La Forêt dans le fleuve, publié quatre ans plus tard, explore les espoirs de la société post-révolutionnaire. Tous les personnages, dans une certaine mesure, déçoivent, à la mesure de la réalité par rapport aux idéaux de la Révolution des Œillets. Pourtant, avec leur part d’échec, ils ont tous aussi en eux une forme de grandeur.

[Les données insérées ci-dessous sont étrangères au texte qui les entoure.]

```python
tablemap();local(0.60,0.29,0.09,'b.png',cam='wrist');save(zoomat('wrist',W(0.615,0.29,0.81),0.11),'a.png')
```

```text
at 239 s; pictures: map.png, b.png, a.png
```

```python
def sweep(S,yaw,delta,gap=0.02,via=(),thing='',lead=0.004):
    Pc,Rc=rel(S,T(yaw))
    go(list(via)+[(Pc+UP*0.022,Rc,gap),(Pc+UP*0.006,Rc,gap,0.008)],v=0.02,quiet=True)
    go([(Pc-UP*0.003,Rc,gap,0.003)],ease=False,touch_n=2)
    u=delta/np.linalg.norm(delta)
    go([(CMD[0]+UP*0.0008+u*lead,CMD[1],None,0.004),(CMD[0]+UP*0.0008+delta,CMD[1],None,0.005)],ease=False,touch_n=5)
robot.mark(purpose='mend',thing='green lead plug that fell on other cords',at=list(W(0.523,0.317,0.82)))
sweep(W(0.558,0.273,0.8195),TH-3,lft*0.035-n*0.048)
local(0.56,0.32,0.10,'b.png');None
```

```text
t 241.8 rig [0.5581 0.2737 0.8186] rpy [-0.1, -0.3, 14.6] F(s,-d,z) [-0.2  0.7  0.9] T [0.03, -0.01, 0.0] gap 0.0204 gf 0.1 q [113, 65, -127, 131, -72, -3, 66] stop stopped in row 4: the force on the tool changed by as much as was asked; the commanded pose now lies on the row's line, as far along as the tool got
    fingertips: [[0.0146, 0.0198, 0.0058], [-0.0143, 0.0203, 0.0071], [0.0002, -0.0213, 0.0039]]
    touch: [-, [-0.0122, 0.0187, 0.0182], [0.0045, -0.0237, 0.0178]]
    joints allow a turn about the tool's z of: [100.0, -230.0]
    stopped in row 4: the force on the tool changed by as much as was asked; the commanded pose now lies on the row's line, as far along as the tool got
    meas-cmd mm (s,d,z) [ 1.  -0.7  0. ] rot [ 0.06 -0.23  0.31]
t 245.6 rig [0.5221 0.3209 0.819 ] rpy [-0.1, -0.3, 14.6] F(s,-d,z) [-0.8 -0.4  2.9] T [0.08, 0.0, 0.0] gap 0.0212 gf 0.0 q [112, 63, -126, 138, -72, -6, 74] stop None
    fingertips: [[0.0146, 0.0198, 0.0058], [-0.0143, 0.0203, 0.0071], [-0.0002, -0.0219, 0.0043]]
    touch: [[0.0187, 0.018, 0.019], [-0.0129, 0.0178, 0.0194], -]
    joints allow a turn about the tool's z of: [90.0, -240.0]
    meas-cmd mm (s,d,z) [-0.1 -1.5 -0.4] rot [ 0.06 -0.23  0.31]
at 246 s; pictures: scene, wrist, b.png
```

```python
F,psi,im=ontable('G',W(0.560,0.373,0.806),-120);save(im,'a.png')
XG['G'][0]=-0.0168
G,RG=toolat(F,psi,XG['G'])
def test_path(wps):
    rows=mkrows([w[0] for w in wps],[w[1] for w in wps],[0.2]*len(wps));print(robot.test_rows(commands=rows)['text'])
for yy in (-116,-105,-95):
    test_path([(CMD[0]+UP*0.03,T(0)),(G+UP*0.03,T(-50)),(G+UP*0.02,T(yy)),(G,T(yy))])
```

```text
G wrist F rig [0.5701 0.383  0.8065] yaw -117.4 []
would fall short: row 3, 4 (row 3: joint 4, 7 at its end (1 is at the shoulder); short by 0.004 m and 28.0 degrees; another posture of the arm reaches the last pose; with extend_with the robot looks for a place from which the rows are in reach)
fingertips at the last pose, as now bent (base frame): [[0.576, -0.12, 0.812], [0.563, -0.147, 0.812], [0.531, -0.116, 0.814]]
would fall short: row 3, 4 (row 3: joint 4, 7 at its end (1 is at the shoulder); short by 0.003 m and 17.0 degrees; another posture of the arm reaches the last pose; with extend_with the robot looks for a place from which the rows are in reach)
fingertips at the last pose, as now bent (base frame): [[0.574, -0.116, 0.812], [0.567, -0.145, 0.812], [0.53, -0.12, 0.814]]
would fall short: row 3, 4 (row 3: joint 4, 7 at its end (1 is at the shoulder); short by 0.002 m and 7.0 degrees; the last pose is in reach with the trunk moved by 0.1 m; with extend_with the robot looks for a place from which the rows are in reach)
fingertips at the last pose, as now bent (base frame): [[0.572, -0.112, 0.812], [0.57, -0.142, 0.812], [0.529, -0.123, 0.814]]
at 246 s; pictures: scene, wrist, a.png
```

Júlia, le personnage principal, ne rencontre pas le grand amour, manque de perdre son fils et de sombrer dans la folie, mais elle a su rester attentive aux autres et se libérer du modèle trop brillant et arriviste incarné par son amie Anabela Cravo. Celle-ci, au contraire, sacrifie tout, y compris l’amour et l’amitié, à la réussite sociale. Cependant, son énergie et le lien qui a existé entre elle et Júlia subsistent avec force, réellement, la grandissant. Le sculpteur : Artur Salema peut sembler faible et lâche, mais il a été sincère dans ses tentatives de créer un art révolutionnaire et a inspiré un amour véritable à Júlia. Au contraire, Fernando Rita réussit à créer une œuvre mais pas à avoir la femme qu’il aime. Cette dualité, définissant chaque personnage à la fois faible et fort, s'exprime aussi à travers des couples : Júlia et Anabela, ou Artur et Fernando, les deux artistes.
Le protagoniste et son double
Le thème du double est évident dans La Forêt dans le fleuve : la force d’Anabela, son « sens de l’action », fascine Júlia, et quand la première décide de prendre ses distances parce qu’elle prétend que le fils de la seconde a ruiné involontairement son rêve d’ascension sociale, Júlia va devenir Anabela. Elle agit comme elle croit que se comporte l’ambitieuse, sans ambition propre cependant, mais avec la même dureté et la même liberté. Comme Anabela, elle profite du désir des hommes, et comme elle, elle se fait avorter, par la même avorteuse, en une scène si semblable qu’elle en devient inquiétante. Significativement, c’est son fils, Jóia, qui apparaîtra comme le prix à payer de l’effrayante liberté qu’elle cherche à imiter. L’amour qu’elle garde malgré tout à son fils distingue Júlia d’Anabela : Jóia ne sera pas l’enfant « Né sans amour et sans pardon » qu’hésitait à mettre au monde la Cravo. Júlia ne deviendra pas Anabela. Tout le roman se déploie dans l’écart qui sépare ces deux personnages pourtant si proches.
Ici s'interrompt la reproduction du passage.